- Both sides of the photo card, license number highlighted
- Type: photo card
- Issued by: Service NSW
- Purpose: Identification
- Eligibility: Residents of NSW aged 16 or over
- Expiration: 5 years or 10 years if over 21
- Cost: $5 if obtained with a drivers licence or $14 for person holding NSW driving license or $55 for person without driving license for a 5 year term, alternatively if you are 21 years or older you can purchase a 10 year photo ID card for $98 or free for concession card holders. Free to NSW seniors, concession card holders and Centrelink carers.
- Website: https://www.nsw.gov.au/driving-boating-and-transport/driver-and-rider-licences/proof-of-identity/photo-cards

= NSW Photo Card =

Australian identification card

The NSW Photo Card is a voluntary photo card issued by the Service NSW in New South Wales, Australia. It is credit-card sized and bears the cardholder’s photo, signature, name, address and date of birth.

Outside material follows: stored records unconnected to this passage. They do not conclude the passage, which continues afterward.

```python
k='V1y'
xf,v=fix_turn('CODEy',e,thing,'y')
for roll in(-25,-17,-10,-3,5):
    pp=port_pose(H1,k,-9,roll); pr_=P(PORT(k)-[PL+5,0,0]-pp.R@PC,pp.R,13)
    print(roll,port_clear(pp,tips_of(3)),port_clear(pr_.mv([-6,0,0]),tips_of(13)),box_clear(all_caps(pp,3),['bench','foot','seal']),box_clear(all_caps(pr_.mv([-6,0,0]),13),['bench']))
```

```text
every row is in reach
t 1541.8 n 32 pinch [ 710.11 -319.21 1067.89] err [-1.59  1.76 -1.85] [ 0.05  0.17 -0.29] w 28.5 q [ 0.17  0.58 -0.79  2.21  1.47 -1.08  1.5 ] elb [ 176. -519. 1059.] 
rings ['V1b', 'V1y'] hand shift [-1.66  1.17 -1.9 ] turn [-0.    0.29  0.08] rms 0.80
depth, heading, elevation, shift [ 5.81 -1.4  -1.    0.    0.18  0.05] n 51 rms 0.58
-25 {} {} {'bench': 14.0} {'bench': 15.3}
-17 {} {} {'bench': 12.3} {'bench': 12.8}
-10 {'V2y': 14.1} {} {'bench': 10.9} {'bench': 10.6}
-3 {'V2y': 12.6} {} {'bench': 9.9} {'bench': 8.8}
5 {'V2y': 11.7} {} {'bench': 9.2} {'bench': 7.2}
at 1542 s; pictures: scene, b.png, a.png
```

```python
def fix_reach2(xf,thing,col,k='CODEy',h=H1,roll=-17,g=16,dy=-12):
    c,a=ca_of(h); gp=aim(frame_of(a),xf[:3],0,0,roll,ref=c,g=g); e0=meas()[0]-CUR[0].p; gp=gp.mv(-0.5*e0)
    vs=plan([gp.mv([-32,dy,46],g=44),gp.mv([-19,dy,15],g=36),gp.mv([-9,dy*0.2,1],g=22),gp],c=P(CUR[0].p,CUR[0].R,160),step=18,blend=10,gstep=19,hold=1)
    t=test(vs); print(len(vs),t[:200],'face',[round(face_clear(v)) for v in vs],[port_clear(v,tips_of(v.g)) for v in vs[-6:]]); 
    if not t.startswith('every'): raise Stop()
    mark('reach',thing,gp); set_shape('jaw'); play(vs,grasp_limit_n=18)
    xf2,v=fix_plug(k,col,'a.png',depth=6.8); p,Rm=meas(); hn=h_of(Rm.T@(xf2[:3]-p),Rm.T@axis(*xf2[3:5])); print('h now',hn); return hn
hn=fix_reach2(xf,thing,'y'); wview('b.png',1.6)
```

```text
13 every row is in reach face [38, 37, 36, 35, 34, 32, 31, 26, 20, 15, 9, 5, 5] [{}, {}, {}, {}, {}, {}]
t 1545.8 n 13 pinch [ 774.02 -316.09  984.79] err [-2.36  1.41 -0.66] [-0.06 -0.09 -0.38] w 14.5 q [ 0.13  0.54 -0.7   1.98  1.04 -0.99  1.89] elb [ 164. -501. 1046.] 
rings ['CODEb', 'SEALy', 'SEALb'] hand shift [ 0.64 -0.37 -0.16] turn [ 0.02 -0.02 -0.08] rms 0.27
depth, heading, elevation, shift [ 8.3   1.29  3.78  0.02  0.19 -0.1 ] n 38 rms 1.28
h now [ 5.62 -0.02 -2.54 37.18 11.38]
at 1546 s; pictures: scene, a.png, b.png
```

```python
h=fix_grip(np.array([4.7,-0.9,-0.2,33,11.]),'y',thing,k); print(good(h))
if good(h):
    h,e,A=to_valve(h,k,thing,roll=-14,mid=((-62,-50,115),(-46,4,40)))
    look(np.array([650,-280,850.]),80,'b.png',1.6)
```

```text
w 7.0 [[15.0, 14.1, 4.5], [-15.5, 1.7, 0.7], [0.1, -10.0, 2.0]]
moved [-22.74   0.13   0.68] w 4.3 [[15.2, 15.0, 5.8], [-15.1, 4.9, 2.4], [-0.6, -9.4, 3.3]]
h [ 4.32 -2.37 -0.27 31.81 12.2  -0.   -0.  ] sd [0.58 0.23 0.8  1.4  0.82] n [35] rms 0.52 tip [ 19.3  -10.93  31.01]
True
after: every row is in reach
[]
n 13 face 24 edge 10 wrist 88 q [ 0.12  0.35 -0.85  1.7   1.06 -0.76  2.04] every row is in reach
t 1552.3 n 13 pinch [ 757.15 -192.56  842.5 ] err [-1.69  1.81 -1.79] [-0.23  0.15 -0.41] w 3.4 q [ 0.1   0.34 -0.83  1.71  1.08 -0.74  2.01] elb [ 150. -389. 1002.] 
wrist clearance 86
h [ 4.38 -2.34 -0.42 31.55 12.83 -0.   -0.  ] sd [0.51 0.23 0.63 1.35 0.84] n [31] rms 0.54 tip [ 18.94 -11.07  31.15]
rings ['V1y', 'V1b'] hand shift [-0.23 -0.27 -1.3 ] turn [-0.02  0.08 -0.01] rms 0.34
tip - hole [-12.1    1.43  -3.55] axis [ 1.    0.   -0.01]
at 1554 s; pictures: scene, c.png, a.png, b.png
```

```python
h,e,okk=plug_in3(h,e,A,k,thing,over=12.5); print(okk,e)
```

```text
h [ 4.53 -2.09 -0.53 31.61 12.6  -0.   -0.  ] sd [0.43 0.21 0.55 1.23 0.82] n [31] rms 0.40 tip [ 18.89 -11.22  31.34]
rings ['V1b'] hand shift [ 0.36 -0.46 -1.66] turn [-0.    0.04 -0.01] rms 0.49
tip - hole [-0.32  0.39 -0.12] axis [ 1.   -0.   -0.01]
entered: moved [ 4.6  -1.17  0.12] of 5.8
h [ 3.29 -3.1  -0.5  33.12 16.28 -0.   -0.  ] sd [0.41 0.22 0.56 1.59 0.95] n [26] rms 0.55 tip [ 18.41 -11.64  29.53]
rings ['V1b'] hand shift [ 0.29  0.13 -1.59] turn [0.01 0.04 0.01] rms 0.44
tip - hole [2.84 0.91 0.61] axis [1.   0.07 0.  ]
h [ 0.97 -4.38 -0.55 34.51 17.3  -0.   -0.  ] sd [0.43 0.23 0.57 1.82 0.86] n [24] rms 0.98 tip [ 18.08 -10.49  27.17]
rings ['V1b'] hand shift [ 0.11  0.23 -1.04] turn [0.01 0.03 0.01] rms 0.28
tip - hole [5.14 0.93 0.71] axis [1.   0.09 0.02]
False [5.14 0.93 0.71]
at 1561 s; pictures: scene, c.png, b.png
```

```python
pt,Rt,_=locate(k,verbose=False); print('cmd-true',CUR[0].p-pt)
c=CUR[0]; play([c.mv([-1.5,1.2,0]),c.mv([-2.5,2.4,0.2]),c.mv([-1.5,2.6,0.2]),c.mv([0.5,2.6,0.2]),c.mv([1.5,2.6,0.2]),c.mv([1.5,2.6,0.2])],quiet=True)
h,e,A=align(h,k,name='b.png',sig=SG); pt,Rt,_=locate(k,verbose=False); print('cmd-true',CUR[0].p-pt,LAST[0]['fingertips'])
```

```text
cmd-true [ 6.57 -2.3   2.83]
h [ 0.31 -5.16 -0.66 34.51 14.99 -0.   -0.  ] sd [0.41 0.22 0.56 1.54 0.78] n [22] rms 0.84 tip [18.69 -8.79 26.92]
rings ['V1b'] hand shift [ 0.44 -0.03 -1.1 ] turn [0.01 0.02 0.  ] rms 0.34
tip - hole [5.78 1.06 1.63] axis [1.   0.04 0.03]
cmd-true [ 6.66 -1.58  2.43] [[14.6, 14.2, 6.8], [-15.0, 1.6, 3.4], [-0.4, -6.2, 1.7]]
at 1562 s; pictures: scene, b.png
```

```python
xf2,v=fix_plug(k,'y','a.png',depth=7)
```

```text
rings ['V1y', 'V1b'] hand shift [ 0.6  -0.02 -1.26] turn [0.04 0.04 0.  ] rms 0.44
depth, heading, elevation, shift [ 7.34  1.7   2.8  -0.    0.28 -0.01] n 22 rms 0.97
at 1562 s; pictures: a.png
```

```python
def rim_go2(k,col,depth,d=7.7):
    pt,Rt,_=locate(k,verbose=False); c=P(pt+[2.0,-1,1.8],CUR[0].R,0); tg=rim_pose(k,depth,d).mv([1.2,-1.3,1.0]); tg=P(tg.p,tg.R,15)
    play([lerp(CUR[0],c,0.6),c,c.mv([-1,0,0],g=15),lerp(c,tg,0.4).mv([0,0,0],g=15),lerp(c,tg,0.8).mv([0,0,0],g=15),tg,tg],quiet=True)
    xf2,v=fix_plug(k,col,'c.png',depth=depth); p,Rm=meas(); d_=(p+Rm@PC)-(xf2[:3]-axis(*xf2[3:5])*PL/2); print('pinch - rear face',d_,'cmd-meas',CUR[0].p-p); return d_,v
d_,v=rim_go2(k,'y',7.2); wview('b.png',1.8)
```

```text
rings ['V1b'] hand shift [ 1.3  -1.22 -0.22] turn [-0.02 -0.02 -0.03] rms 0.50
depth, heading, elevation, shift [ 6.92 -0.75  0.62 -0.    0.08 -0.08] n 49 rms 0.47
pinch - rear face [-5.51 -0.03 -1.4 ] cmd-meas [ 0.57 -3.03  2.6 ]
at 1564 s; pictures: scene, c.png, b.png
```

The NSW Photo Card replaced the 'proof of age' card on 14 December 2005. The proof of age card was age-restricted to adults between 18 and 25 years old, initially, the NSW Photo Card was issued to anyone over 16 years of age not in possession of a state driver licence. As of 1 March 2017, the NSW Photo Card is available to all residents of NSW aged 16 and over, whether or not they have a state driver's licence. At the time of driver licence renewal, a discounted fee can be paid to obtain the additional card.

There are three numbers on the photo card. First, the photo card number (PC Number) on the front centre-left; this number does not change even after re-issue. Secondly, there is a card number on the front top, and finally a number on the rear at top left.

The rear of the card has a space for an address label and displays the date of birth with the last two digits of the year in large numbers, e.g. "99" for 1999, to help with quick age identification at restricted premises.